ICE audits its detention centers, but too infrequently too keep anyone in check and doesn’t follow up to make sure changes are made, a government report issued last month disclosed. The agency has very little capacity to make sure that its sprawling network of over 200 immigration prisons meets the government’s own standards. Worse, glaring deficiencies go uncorrected, sometimes deliberately, because ICE’s oversight system is hobbled by lack of funding and under-attention.
The DHS Inspector General’s document, issued June 26, reads like an ICE abolitionist’s talking points. Inspections are either “too infrequent” or the agency “does not adequately follow up.” As a result, facility inspections performed by either private contractor Nakamoto Group, Inc. or ICE’s Office of Detention Oversight, “do not ensure adequate oversight or systemic improvements in detention conditions, with some deficiencies remaining unaddressed for years.”
Of the 211 facilities ICE used in fiscal year 2017, for example, Nakamoto inspected 116. That’s a reasonable percentage of ICE prison estate, but the inspections are anywhere between superficial and shoddy. Simply, Nakamoto doesn’t have enough inspectors to do its job adequately. As a result, shortcuts are common, as the Inspector General documented. In several instances described in the report, Nakamoto employees declared that standards were being met despite reviewing written policies only and never observing whether those policies were actually being followed. At other times, they didn’t follow-up to ensure that standards were followed even when it concerned detainees placed in solitary confinement (called administrative segregation). Nakamoto also failed to follow its own inspection protocol. For example, the Inspector General observed Nakamoto employees asking detainees about conditions of confinement “in the presence of detention facility personnel.” No Nakamoto employee observed interviewed any detainee in a language other than English.
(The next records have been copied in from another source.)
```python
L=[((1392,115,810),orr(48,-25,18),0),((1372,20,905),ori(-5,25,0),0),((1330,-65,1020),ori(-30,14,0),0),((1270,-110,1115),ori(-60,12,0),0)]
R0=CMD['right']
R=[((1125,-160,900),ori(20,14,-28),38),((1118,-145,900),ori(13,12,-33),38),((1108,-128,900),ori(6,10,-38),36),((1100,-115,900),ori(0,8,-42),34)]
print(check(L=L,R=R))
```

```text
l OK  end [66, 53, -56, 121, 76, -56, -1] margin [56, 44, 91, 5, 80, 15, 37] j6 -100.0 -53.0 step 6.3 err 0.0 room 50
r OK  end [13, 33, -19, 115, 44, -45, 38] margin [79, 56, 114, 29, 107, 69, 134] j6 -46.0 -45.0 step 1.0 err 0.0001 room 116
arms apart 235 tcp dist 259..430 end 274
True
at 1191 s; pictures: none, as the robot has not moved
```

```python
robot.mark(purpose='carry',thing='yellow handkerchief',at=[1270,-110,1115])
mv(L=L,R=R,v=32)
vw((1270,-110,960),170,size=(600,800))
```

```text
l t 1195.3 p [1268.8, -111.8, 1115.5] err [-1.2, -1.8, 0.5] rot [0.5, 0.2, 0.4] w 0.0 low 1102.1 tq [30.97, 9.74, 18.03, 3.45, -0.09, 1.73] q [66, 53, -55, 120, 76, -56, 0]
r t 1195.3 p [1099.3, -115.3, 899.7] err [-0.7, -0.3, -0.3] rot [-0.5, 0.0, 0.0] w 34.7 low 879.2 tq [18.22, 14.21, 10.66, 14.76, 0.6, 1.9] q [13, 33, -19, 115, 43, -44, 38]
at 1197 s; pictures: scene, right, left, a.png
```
More egregiously, at one point a Nakamoto inspector had a guard translate.
ICE has no plans to ensure that Nakamoto’s inspections are adequate. ICE ERO told the Inspector General it lacks the “‘right tools’ to evaluate Nakamoto performance.”
By contrast, ICE’s Office of Detention Oversight inspected only 33 facilities in FY 2017. At that rate, it gets to each facility about once every three years. This, the Inspector General concluded, is “too infrequent to ensure the facilities implement all corrections.” Like with Nakamoto’s inspections, ODO inspections are “scheduled in advance and announced to the facilities, which, according to ICE field staff, allows facility management to temporarily modify practice to ‘pass’ an inspection.” In addition, ICE Enforcement and Removal Operations has little interest in what ODO finds. Though ERO is required to respond with corrections or proposed remedies of all deficiencies within 55 days of being notified by ODO, the Inspector General found that “in FY 2015 and FY 2016, ERO field offices only responded to 8 of 20 and 12 of 25 ODO inspection [reports], respectively. Further, in 2015 and 2016, some field offices [responded] from 2 to 6 months past the 55-day deadline.”
More egregiously, some facilities affirmatively refused to comply with applicable standards flagged as deficient. One facility, for example, said it wouldn’t change its policy of barring detainees from helping one another with legal documents even though ICE policy says they must.
ICE’s Enforcement and Removal Operations unit also places Detention Service Managers in a minority of facilities—35 managers inspected 54 facilities in FY 2017—that hold roughly 70 percent of all ICE detainees. These individuals “have the expertise to propose appropriate corrective actions [when they find that a facility is not complying with an applicable standard], but not the authority to implement them.” In some facilities, ICE ERO poses an obstacle to efforts by DSMs to ensure compliance with detention standards.
Because oversight is so poor, there is no assurance that ICE’s facilities meet the agency’s own confinement standards. Actually, the opposite is true. For example, the Inspector General explained, “several facilities continue to strip search all incoming detainees without establishing reasonable suspicion, as required by detention standards…Other examples of repeat deficiencies include facilities failing to notify ICE about alleged or proven sexual assaults.”
This is not a pretty picture of a prison network that in FY 2017 held 323,591 people, including children. With the Trump administration looking to imprison more migrants—most recently by claiming that a court order requires it to imprison parents alongside children—we should expect that this poorly overseen prison archipelago will affect many more people.